Dominican Republic: Risk Assessment
Country Risk Rating
Business Climate Rating
- Leading Caribbean tourist destination
- Remittances from its diaspora
- Free-trade agreement with the United States (CAFTA-DR) and Economic Partnership agreement with the EU
- Institutional stability
- Dependence on the U.S. economy
- Reliance on gold prices
- Faulty electricity supply
- High levels of poverty and inequality / low fiscal revenues (14% of GDP)
- Drug trafficking-related crime
- Widespread corruption
Growth will remain robust in 2022
After the solid economic rebound in 2021, the Dominican Republic will continue to experience robust growth in 2022. Tourism (which accounted for roughly 16% of GDP before the COVID-19 crisis) is expected to have fully recovered by early 2022, as the country has been one of the leaders in vaccination in the Caribbean. Furthermore, the job market should also react positively as foreign visitors return. The latter, combined with an average 24% readjustment for minimum wages approved in July 2021 and substantial remittances from expatriates in the U.S., will bode well for household consumption (70% of GDP). Moreover, exports (gold, tobacco, bananas, textiles, medical instruments, and electronics), which account for 13% of GDP, are likely to remain at a high level, driven by still favorable growth momentum in the U.S., which is the primary destination for foreign sales (54% of total exports in 2019). This tailwind and the free trade links between the two countries will also benefit investments in export-oriented sectors. Similarly, the rebound seen in tourism should attract new investments to expand and renew the country´s lodging capacity. Finally, the Pacto Eléctrico reform, approved in 2021, will also attract private capital to the sector in the coming years.

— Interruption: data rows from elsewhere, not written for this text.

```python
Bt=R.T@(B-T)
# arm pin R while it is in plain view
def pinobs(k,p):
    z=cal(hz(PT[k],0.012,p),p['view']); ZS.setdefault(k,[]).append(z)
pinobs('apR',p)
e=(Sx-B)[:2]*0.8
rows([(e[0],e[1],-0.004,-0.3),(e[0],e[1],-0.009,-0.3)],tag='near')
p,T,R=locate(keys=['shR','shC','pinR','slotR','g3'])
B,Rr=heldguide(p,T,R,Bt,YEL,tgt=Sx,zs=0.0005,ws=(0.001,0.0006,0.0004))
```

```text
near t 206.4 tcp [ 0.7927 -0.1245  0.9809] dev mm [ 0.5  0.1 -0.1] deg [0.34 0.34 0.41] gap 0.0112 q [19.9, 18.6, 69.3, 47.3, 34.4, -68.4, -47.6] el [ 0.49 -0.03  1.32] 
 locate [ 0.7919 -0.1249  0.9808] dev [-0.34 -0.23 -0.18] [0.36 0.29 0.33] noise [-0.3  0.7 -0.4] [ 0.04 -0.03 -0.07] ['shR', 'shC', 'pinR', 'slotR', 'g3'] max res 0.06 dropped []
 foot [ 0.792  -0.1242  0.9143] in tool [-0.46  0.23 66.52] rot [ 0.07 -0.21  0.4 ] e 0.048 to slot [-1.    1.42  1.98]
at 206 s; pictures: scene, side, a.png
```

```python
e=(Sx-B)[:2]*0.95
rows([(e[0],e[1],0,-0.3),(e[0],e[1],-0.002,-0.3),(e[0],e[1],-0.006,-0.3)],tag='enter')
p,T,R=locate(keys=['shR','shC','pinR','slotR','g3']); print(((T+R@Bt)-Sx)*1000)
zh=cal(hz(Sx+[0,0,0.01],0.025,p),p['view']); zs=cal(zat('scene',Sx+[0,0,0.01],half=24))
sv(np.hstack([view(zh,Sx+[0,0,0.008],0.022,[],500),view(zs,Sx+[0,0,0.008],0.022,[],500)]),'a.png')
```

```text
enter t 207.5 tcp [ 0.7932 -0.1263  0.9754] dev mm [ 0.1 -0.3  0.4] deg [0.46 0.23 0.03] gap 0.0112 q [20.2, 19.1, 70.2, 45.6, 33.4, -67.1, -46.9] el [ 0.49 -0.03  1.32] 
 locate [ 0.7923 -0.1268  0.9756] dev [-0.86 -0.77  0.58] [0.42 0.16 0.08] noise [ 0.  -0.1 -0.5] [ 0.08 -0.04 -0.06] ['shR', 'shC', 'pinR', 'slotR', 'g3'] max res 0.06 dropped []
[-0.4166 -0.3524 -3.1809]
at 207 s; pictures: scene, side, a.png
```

Fiscal deficit set to shrink, the still moderate external deficit
Despite a strong rebound in tax revenues in 2021, the fiscal deficit only partially eased. This is because the government kept some fiscal stimuli to smooth COVID-19’s social impacts, including the extension of social programs and subsidies to reduce inflationary pressures related to electricity and fuel prices. Financing needs were covered by pre-financing operations in 2020 and local and external bond placements. For 2022, the fiscal deficit is expected to converge closer to pre-pandemic levels as activity recovers and the need for stimuli eases.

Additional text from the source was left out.